Getting Ready for 2010: Planning in a Recession - Guest Post by Barrett Sydnor

Today's guest post addressing preparing for 2010 comes from Barrett Sydnor, one of the first guest authors ever on Brainzooming back in early 2008. I've worked with Barrett on various strategic planning projects over the past 15 years, including quite a bit of quantitative industry analysis and supply/demand forecasting.

Today, he's addressing the right marketing stance to have during and coming out of a recession:

Fortune Favors the Bold.

The Roman playwright Terence wrote that in the 2nd century BC, though Virgil often gets credit because a similar line later appears in the Aeneid. Terence was probably talking about the military strategy of some emperor, but it turns out that the sentiment applies to businesses—small and large—as they face figuring out how to plan for 2010.

A natural tendency when looking at bad or uncertain times is to hunker down, keep spending to a minimum, and stay with what you have done in the past. Natural, but maybe not smart.

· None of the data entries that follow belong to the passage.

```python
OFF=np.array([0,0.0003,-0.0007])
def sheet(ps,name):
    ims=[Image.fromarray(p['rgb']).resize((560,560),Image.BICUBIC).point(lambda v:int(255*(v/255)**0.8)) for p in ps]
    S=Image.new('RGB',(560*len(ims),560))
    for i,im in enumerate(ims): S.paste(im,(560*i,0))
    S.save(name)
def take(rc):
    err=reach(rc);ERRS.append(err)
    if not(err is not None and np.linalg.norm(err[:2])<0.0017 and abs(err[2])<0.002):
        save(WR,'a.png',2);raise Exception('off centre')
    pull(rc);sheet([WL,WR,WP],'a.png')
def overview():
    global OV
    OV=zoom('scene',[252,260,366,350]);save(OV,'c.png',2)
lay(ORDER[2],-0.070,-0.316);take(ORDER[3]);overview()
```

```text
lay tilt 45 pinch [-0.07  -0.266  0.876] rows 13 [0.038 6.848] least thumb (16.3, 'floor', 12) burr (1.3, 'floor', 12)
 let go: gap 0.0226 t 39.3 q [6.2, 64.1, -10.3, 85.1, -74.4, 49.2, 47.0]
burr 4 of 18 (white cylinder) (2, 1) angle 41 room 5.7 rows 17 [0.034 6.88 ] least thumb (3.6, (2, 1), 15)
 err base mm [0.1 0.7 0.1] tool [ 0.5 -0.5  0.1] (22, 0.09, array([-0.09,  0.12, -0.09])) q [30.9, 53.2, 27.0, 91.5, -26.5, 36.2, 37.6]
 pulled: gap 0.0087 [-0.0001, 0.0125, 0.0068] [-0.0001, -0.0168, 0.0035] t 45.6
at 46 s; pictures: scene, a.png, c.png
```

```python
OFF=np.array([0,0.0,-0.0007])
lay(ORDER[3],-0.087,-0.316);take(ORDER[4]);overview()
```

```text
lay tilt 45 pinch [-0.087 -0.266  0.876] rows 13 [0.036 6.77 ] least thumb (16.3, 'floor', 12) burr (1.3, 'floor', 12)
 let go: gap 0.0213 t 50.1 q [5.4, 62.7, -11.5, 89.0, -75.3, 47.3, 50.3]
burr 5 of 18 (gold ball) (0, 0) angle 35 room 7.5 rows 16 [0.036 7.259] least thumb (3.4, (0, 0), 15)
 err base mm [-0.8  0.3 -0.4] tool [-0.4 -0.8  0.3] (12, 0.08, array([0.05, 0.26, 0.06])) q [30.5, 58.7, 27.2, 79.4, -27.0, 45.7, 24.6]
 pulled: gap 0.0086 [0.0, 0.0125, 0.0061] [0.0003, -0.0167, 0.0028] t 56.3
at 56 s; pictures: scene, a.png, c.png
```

A Hurwitz & Associates report found that 65% of small businesses that expected increased revenues during 2009 had raised or planned to increase marketing spending. Increased revenues were expected by only 30% of those who were keeping marketing spend flat, and almost half (41%) of those who were cutting marketing spend were expecting a decrease in revenue.

This correlates with a study done at Penn State after the 2000 recession. The authors say that using what they call “proactive marketing” can allow firms to improve both capital market and business performance during a recession. They cite increased marketing spending by P&G, Kellogg, Intel, and Wal-Mart during recessions—and depressions—as a way to grab or consolidate dominant market shares.

For sports fans, one way to restate “Fortune Favors the Bold,” is “The Best Defense is a Good Offense.” You might ask, "How did that work out for Bill Belichick and the Patriots against the Colts?" While the execution lacked, he had the science—and the odds on his side (discussion here, here, and here).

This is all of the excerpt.